Showing posts with label faith. Show all posts
Showing posts with label faith. Show all posts

Wednesday, January 15, 2025

Welcome to 2025 and my year to TRUST

Every year I pick my theme for the year and do my best to live by it. I wasn't going to do that this year as I just wasn't feeling inspired to go that deep, or to even write. I haven't written on my blog in almost 5 months. 

It's been a confusing and trying few months for me.

And then of course the universe had other plans and for the past few days, I've been hit over the head with one word:

TRUST


The very first page of my new journal gifted
 to me by our church staff

Seen on Instagram right after the new year started


Seen on Instagram five minutes later

Fine then. TRUST it is! Thank you, Lord, for smacking me over the head with growth, opportunity, and a big spiritual lesson.

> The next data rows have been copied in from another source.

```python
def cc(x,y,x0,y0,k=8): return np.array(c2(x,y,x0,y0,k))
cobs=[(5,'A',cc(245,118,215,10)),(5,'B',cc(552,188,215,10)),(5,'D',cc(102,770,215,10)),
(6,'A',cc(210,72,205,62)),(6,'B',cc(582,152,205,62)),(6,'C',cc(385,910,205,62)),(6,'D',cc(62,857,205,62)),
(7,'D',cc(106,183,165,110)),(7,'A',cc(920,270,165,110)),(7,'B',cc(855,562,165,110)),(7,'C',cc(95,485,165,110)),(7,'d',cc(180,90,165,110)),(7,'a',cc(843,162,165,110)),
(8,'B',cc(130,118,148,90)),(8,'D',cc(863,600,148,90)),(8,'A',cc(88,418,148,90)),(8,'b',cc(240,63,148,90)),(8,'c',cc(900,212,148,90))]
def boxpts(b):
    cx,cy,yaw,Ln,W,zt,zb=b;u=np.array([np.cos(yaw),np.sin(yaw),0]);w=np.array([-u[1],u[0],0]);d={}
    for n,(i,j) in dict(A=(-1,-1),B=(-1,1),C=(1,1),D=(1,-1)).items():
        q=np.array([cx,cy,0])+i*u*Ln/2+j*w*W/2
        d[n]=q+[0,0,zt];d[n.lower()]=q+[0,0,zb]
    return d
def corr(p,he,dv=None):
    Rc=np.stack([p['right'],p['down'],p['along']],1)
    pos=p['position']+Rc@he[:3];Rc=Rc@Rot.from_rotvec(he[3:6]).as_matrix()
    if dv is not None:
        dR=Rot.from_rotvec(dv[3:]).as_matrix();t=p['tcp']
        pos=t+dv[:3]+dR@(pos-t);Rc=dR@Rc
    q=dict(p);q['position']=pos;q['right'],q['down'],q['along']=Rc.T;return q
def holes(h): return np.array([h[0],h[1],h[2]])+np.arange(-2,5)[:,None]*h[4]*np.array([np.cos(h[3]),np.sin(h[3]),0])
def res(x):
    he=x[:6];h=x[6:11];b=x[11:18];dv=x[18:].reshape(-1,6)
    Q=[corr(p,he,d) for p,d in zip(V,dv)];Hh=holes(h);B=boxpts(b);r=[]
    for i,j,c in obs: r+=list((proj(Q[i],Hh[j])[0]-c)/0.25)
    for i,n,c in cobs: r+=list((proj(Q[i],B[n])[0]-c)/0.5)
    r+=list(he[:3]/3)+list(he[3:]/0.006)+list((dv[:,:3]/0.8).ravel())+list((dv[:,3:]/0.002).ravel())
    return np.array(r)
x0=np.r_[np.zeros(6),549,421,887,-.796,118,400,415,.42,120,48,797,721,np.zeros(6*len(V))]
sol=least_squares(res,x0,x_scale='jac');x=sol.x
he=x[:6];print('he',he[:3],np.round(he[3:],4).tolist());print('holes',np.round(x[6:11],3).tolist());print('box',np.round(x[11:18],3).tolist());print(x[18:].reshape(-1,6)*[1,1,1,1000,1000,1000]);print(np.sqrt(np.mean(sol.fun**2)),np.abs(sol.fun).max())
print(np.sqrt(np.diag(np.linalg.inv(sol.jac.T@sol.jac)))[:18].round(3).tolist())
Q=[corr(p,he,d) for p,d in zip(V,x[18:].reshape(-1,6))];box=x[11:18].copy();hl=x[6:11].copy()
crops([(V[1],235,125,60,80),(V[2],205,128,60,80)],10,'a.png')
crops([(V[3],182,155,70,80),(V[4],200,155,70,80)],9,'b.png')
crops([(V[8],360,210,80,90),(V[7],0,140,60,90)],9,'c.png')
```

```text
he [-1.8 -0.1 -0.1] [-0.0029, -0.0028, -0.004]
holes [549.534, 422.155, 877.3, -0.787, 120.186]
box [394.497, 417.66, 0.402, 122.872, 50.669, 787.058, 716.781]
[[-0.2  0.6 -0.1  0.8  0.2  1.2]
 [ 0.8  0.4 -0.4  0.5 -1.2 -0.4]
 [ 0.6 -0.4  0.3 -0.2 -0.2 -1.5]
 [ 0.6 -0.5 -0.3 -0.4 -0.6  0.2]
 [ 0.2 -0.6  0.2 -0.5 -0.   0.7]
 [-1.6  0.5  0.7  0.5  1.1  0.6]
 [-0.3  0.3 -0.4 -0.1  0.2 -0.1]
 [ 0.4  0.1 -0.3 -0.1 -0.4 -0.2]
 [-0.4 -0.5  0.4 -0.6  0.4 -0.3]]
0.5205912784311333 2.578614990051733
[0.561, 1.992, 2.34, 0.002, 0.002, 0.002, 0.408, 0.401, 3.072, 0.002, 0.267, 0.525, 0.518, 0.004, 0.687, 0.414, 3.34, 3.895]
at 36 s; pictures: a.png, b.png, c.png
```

Last year I vowed to grow my faith so I could live life trusting God even when I couldn't see how things were going to work out. Well, apparently it wasn't enough and now we are going deeper and throwing a tough word at me for this year, because I pretty much failed to live up to my own standard in 2024.

Without going too deep into my past, my personal life, and my traumatic moments, let's just say that my trust has been tested dramatically in my lifetime. Therapy over the last few years, diving into scripture, understanding myself and my faith journey on deeper levels...all that has shaped my current feeling on TRUST and what that means in my personal relationships and in my relationship with God.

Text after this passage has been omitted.